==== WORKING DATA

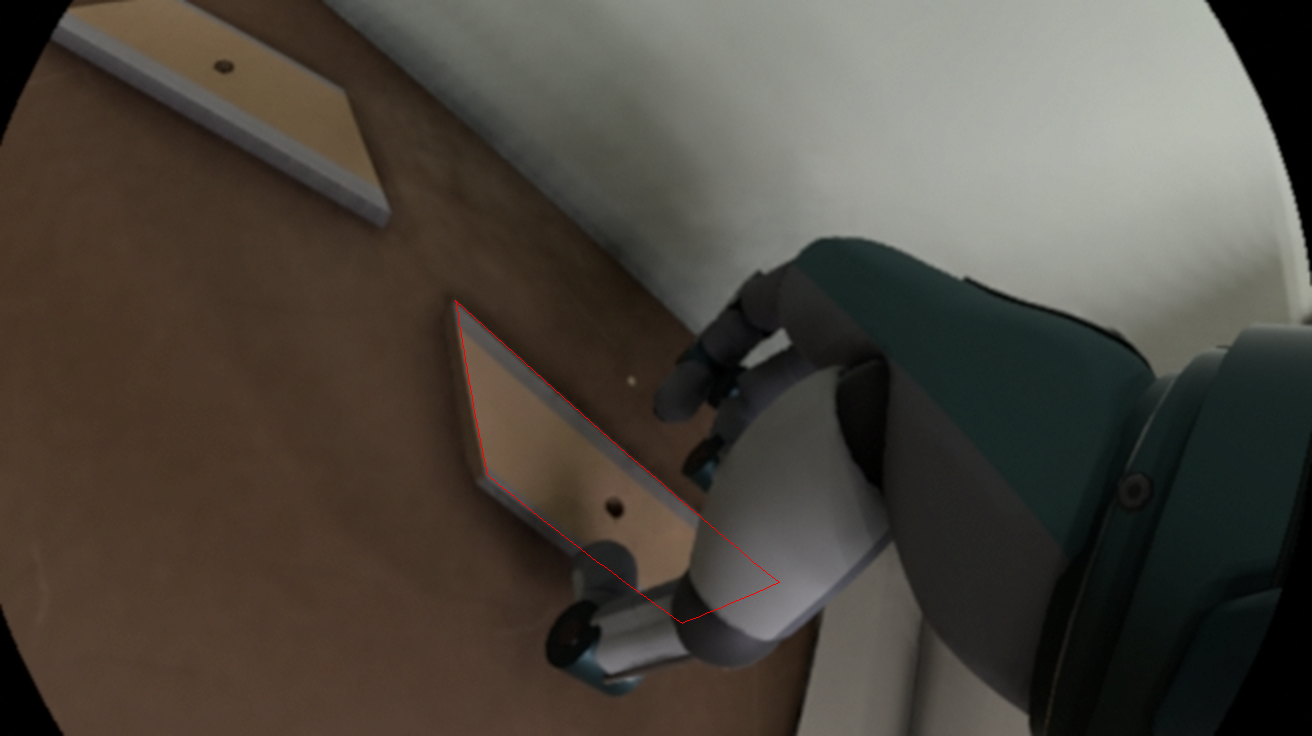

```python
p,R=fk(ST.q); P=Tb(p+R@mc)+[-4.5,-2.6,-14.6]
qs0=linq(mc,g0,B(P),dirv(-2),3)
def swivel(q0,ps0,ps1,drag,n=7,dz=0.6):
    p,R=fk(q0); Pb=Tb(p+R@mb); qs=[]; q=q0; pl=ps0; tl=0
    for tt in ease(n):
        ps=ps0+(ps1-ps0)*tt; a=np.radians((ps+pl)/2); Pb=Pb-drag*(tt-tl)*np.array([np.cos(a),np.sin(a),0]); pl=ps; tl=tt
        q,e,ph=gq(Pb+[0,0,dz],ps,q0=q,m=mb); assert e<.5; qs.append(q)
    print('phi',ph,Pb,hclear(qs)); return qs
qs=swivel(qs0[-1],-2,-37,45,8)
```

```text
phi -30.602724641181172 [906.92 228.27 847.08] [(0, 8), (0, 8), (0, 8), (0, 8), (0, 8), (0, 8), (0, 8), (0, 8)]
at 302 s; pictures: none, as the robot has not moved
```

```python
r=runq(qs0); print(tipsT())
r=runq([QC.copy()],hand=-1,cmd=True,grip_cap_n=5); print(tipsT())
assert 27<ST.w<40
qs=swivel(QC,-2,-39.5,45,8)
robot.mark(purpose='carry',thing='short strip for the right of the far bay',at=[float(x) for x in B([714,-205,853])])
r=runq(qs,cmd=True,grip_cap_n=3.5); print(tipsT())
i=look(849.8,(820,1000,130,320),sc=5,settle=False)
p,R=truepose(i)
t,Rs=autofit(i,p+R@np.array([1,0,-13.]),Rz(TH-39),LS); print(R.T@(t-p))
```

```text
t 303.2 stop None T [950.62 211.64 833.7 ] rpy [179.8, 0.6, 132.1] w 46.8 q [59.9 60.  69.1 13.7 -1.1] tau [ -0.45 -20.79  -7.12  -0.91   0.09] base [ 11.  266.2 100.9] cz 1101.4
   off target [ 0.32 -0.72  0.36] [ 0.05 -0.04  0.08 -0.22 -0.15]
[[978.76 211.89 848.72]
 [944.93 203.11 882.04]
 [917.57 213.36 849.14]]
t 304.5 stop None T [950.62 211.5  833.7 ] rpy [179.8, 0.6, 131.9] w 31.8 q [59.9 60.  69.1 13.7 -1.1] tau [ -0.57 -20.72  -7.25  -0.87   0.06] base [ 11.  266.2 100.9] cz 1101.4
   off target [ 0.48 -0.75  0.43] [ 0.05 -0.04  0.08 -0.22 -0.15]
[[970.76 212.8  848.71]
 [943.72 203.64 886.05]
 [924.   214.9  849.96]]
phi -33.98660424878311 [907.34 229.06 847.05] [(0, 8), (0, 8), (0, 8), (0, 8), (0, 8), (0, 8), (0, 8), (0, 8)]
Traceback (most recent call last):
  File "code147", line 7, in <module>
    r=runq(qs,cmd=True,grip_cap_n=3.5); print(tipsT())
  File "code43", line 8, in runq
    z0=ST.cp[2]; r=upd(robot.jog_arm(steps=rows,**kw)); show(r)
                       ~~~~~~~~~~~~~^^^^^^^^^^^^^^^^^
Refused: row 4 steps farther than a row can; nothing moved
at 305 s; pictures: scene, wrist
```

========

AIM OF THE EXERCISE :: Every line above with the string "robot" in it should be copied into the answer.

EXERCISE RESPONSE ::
at 302 s; pictures: none, as the robot has not moved
robot.mark(purpose='carry',thing='short strip for the right of the far bay',at=[float(x) for x in B([714,-205,853])])
    z0=ST.cp[2]; r=upd(robot.jog_arm(steps=rows,**kw)); show(r)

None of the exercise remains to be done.